A study on the development of milling process for silicon nitride using ball end-mill tools by laser-assisted machining

Silicon nitride is a non-oxide ceramic that represents strong characteristics in high strength, abrasion resistance, corrosion resistance, and thermal shock resistance at high temperatures and that has been widely used in the industry. However, it also exhibits high levels of hardness and brittleness, and machining of silicon nitride is usually implemented using a diamond grinding process. This presents difficulties in machining due to increased machining cost and time, and a machining method to reduce these is needed. Current studies on an alternative approach to the problem have been focused on laser-assisted machining (LAM) methods that facilitate machining by softening a workpiece using a laser heat source.

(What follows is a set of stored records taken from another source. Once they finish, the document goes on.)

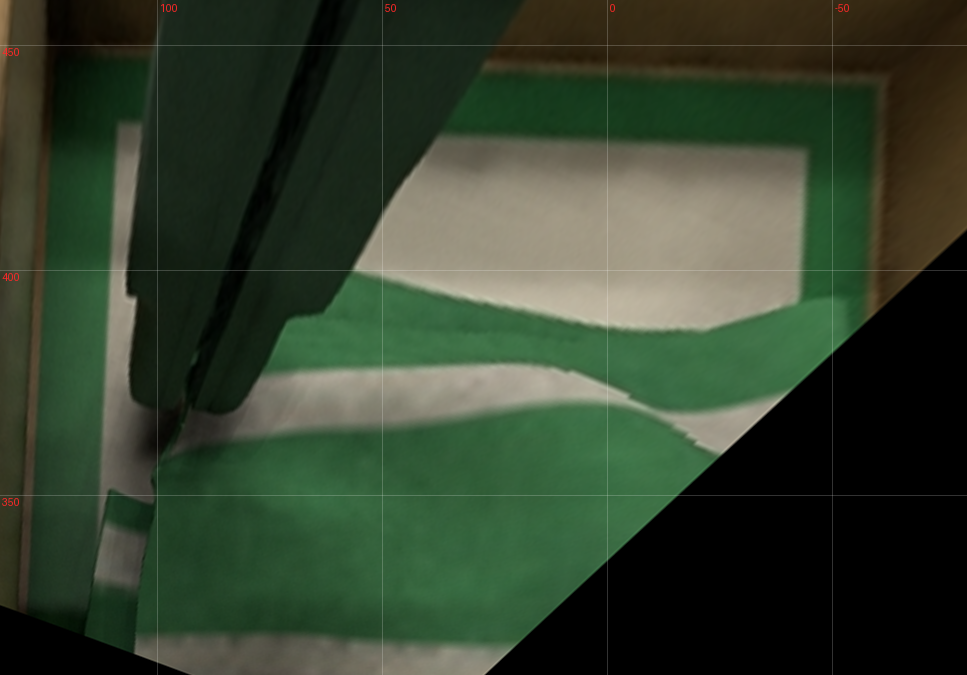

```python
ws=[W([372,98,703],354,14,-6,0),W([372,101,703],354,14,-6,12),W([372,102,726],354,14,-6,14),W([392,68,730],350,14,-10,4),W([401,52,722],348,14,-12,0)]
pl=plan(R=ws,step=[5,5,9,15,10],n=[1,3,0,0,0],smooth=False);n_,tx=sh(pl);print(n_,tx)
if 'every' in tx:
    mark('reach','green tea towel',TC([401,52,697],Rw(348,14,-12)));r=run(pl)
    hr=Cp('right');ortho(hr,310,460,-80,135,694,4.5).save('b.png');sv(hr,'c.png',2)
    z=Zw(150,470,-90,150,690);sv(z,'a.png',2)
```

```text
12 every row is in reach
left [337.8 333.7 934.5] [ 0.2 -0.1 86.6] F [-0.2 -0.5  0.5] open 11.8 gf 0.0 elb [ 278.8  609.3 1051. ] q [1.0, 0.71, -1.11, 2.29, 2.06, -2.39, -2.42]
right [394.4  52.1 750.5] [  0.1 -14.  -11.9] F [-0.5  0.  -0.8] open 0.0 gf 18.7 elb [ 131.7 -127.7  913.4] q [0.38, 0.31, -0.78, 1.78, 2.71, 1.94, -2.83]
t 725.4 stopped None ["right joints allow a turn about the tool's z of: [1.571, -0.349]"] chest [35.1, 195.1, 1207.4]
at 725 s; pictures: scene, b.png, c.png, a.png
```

The advantages of a LAM process are decreases in tool wear and cutting force and reductions in catastrophic tool failures and the occurrence of chatter. In this study, a high-power diode laser (HPDL) is used as a heat source for machining of silicon nitride. Machining experiments were carried out using cubic boron nitride (CBN) tools. The proper laser power for the experiment was determined through thermal analysis. A back-and-forth laser-path preheating method was newly proposed to obtain sufficient temperature for softening the silicon nitride. Machining experiments were performed using back-and-forth method and insulation material for protecting heat. The machining of silicon nitride was performed successfully by a laser-assisted milling (LAMill) process using a CBN ball end-mill tool, which is stable at high temperatures. In the machining with applying three times of a back-and-forth laser-path preheating process, tool breakage and gas marks were not occurred at the 170 W for processing a depth of cut of 0.15 mm. It is expected that the results of machining experiments can be used to process the various shape of silicon nitride material.